Her community involvement began her freshman season of 1996 when she served on the Community Outreach Committee. This committee is designed to provide community service opportunities for athletes. Later, she servered as the women's ice hockey team's representative in Youth Days. She has also visited children in local hospitals, has mentored a middle school girl, and has worked with the New Haven children in Yale-sponsored athletic camps. In addition, she has served as an assistant to a second grade bilingual class at a New Haven public elementary school.

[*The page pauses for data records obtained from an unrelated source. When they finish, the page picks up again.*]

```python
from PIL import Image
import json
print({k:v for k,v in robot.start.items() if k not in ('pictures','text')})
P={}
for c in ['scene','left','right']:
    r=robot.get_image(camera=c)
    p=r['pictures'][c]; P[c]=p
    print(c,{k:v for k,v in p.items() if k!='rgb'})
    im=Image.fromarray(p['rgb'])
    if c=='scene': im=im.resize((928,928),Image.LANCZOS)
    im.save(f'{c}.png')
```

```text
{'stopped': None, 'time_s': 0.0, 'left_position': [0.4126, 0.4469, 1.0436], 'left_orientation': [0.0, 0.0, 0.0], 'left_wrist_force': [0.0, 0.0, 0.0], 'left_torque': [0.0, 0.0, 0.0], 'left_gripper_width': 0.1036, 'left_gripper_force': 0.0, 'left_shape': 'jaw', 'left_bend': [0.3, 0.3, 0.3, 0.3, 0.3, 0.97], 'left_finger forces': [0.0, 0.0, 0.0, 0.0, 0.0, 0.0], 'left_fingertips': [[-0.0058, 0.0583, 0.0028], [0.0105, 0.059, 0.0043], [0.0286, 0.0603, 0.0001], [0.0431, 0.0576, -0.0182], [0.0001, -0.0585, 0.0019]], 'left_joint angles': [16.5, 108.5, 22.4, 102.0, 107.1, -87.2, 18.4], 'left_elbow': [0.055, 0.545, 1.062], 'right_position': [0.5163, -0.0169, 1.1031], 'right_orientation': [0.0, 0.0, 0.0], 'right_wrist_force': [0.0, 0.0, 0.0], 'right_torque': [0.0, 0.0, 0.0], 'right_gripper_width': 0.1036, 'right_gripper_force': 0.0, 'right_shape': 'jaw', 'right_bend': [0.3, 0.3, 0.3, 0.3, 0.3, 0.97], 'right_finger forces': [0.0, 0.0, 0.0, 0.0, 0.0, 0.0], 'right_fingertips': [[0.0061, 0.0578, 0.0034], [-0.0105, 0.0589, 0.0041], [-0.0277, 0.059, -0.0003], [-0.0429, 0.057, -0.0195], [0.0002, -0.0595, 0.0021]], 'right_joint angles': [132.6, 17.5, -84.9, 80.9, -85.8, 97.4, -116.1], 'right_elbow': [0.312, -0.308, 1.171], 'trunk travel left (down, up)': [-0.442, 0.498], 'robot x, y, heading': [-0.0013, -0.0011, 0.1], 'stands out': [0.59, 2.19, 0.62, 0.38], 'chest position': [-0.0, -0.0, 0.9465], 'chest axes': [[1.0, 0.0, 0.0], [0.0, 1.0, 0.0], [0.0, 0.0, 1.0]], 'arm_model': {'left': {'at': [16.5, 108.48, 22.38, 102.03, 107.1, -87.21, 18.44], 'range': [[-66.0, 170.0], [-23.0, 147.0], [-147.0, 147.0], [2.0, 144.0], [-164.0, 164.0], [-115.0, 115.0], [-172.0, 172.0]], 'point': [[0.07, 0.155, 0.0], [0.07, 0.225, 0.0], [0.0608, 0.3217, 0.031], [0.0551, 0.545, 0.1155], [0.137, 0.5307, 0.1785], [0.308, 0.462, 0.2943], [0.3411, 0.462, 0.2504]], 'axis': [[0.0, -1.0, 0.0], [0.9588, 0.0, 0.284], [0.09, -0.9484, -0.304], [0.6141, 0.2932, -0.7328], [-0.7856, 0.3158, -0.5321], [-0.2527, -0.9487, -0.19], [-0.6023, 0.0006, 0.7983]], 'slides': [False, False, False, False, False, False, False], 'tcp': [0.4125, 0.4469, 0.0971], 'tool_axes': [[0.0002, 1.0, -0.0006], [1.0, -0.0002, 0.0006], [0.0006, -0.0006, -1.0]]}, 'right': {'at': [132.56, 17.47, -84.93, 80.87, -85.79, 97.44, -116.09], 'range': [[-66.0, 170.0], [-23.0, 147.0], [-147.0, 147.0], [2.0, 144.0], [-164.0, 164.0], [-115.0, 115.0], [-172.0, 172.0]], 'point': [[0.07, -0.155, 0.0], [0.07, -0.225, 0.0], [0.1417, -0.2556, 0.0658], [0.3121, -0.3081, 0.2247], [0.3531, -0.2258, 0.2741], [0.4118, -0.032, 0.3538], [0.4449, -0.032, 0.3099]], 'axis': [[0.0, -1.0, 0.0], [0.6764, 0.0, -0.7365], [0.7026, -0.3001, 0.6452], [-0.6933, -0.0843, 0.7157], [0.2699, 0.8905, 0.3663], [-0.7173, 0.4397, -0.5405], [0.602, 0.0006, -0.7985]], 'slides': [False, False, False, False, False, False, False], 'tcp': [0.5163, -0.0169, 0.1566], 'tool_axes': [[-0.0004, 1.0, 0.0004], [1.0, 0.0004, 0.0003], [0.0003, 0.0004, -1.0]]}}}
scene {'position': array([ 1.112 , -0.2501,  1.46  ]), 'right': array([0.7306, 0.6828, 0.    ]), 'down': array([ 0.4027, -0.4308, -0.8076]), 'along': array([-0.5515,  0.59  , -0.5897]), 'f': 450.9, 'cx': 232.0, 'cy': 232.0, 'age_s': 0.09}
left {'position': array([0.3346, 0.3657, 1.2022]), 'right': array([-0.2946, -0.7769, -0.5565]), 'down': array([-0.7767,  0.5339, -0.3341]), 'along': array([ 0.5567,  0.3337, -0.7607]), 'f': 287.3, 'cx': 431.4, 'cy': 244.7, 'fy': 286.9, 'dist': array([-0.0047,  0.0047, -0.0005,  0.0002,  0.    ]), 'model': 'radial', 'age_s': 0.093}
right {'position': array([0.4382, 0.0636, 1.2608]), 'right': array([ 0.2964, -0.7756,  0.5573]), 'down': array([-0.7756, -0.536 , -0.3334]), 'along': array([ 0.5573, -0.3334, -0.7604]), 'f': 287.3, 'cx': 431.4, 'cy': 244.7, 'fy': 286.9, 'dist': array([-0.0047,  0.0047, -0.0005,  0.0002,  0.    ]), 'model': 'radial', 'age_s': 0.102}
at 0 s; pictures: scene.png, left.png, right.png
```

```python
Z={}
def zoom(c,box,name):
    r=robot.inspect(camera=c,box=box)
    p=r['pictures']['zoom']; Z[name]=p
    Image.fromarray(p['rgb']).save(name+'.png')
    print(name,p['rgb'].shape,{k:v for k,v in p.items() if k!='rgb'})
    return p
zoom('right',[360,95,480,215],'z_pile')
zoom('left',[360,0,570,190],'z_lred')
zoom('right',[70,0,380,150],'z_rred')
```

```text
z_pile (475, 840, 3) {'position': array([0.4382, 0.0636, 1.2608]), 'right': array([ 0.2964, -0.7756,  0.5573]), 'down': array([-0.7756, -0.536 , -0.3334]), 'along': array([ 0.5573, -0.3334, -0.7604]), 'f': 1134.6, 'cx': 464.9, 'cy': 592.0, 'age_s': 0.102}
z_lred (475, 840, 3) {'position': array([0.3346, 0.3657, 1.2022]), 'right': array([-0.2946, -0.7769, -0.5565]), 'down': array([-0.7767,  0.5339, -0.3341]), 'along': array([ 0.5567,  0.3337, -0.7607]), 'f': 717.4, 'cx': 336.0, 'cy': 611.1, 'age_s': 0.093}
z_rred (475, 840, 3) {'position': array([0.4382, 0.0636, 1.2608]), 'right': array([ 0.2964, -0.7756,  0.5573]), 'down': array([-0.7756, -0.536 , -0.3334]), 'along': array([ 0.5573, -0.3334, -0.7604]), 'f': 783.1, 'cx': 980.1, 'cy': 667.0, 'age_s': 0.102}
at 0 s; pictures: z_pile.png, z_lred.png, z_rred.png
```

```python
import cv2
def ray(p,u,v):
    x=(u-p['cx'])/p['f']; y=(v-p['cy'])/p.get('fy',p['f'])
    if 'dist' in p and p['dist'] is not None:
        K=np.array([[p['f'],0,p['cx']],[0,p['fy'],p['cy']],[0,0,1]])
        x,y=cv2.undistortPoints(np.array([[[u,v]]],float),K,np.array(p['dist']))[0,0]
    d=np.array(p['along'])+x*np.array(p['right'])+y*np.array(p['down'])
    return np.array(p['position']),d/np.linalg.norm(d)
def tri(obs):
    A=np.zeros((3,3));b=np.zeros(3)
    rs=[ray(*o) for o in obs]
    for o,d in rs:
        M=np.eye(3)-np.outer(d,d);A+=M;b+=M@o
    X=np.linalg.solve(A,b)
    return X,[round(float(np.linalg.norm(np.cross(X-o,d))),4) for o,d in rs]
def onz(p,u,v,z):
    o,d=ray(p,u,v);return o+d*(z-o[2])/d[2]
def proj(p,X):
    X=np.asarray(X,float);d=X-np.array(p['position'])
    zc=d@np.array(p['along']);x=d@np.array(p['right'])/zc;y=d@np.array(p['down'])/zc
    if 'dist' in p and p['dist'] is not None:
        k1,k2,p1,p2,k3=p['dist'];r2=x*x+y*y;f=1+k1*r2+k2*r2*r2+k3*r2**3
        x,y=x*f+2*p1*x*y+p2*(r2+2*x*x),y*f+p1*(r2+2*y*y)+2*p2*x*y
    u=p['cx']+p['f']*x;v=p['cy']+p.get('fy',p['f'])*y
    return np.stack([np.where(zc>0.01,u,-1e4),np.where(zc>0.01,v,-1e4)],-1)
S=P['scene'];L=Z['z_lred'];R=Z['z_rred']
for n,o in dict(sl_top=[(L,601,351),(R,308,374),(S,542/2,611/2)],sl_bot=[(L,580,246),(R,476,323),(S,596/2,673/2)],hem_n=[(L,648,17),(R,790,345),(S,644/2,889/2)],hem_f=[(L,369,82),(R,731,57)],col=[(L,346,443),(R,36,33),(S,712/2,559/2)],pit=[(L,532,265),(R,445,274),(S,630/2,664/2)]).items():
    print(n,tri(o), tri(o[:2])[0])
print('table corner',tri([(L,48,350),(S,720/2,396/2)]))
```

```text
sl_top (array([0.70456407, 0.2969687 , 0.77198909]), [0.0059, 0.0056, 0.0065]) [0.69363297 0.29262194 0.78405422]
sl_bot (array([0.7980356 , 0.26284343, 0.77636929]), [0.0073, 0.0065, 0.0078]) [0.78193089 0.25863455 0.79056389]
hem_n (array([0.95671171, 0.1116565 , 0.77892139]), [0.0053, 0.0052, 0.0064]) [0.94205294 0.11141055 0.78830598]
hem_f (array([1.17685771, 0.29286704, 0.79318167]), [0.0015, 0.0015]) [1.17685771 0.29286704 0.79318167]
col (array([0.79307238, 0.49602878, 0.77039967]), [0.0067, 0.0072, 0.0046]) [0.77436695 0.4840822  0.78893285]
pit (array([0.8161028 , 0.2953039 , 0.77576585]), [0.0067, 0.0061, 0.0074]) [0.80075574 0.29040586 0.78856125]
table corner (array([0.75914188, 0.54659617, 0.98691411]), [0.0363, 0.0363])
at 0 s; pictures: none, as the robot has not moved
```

However, she has not limited her community involvement just to New Haven and her time at Yale University. During the summer of 1997, she worked in a family-based program in Oak Park, Illinois. The program served families who have abused and/or neglected their children. Then, during her spring break last year, she worked for Habitat for Humanity constructing houses as part of the Collegiate Challenge. Finally, last summer, she worked on a malaria project in a small village in Lima, Peru. While there, she also volunteered for a medical mission.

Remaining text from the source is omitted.